En posant la question « peut-on être neutre en écrivant l’histoire ? « nous cherchons à déterminer s’il est possible de faire abstraction de sa subjectivé, de son implication émotionnelle et psychologique, lorsqu’on s’attache à faire le récit et l’analyse des évènements passés. A première vue, une telle entreprise peut nous paraître absolument impossible, dans la mesure où le récit de l’histoire suscite nécessairement des réactions émotionnelles chez celui qui s’en charge, rendant parfaitement impossible de ce fait une narration dépassionnée et neutre des faits.
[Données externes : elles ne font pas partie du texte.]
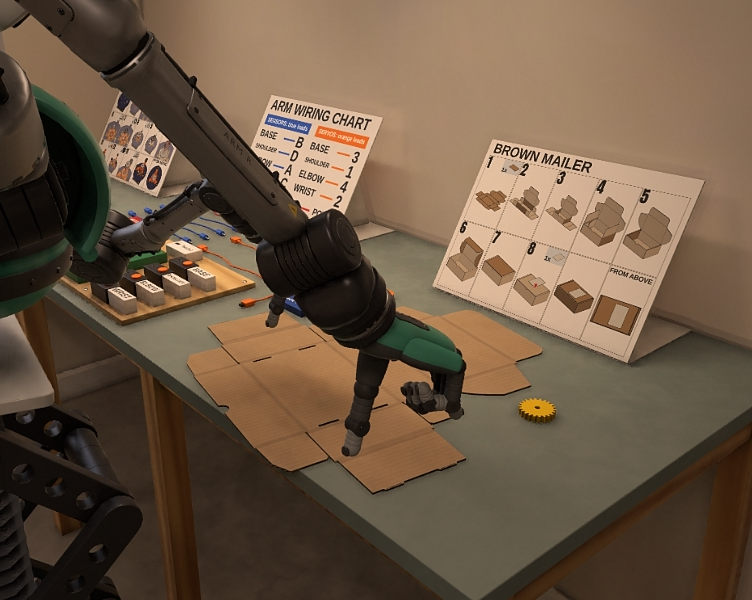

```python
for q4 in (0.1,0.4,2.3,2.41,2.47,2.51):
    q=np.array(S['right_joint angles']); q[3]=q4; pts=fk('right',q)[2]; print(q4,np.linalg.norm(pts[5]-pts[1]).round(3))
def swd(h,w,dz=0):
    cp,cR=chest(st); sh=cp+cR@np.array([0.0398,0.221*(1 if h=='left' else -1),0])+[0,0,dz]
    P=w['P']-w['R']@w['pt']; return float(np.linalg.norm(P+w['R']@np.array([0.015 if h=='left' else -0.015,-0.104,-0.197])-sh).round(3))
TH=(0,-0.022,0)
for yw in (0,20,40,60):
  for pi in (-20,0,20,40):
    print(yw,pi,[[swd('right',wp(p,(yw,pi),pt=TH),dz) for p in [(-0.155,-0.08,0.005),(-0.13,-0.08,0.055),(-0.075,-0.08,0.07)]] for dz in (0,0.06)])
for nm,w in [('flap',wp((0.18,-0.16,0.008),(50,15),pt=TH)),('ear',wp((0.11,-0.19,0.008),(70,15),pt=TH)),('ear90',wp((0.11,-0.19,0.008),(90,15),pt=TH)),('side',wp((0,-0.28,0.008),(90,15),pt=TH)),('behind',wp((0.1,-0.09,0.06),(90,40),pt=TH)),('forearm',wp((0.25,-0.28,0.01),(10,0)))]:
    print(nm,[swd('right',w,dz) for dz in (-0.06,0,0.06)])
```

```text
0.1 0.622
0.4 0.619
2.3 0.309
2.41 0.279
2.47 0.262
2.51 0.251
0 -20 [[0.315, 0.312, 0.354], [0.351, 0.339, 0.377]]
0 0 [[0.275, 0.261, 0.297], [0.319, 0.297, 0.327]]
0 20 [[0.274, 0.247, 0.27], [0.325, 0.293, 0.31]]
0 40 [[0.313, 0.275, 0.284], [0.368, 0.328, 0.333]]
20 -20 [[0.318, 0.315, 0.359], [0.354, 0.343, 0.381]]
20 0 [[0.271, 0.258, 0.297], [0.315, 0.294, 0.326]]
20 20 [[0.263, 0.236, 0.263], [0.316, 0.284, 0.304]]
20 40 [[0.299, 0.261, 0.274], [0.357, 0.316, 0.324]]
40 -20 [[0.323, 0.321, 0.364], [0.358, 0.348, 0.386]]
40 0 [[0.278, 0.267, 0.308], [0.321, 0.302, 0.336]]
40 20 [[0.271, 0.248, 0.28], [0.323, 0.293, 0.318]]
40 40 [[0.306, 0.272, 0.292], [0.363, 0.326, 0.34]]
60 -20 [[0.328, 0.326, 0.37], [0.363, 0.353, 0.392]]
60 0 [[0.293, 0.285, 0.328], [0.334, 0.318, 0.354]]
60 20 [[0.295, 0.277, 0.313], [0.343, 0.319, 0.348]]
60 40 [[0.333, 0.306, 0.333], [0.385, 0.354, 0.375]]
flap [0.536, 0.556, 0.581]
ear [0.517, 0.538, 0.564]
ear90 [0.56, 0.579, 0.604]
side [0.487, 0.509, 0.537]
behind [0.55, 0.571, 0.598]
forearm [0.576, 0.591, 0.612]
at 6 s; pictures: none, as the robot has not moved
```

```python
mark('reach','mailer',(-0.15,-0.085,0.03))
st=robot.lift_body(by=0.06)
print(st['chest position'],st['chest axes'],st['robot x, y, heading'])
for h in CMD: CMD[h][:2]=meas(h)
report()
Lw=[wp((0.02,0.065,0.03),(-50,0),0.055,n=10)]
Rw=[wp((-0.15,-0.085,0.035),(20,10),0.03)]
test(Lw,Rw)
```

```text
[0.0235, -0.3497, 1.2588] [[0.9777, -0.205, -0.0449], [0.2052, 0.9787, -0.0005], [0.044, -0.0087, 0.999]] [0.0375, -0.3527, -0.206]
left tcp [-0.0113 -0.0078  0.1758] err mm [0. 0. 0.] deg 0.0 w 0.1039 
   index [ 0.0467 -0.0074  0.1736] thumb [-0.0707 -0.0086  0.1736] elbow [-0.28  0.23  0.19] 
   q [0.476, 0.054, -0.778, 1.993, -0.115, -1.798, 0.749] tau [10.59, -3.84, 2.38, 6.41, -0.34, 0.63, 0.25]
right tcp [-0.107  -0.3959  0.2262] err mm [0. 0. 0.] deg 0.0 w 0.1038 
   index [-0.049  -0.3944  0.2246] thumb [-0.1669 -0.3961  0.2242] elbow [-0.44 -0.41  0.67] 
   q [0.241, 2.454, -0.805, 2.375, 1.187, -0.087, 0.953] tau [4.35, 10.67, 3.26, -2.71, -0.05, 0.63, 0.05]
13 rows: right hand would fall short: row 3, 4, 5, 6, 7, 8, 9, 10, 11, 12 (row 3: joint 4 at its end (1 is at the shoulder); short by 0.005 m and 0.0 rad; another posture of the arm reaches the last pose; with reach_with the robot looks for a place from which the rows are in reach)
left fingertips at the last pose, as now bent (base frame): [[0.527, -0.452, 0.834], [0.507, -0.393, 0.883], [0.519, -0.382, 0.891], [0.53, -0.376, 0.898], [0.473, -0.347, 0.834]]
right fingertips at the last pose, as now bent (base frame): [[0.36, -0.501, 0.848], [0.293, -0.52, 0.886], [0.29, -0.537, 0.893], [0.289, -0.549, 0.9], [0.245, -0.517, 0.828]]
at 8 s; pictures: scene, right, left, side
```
Pourtant, dans la mesure où la neutralité est une garantie de scientificité, ne peut-on pas dire que la communauté des historiens surveille la neutralité des récits historiques par l’encadrement attentif de tous les discours tenus par un de ses membres ? Enfin, la notion toute récente d’histoire du présent qu’il nous faudra présenter n’apporte-t-elle pas des éléments nouveaux nous permettant de déterminer le degré de possibilité de la neutralité dans le domaine de l’écriture de l’histoire ? A ce titre, nous verrons que la neutralité est davantage le résultat d’un travail de l’historien sur son objet de réflexion que d’une distance temporelle.

La question au centre de notre travail sera donc de déterminer le degré de possibilité de la neutralité dans le cadre de l’écriture de l’histoire, et à travers lui la scientificité même de la discipline historique.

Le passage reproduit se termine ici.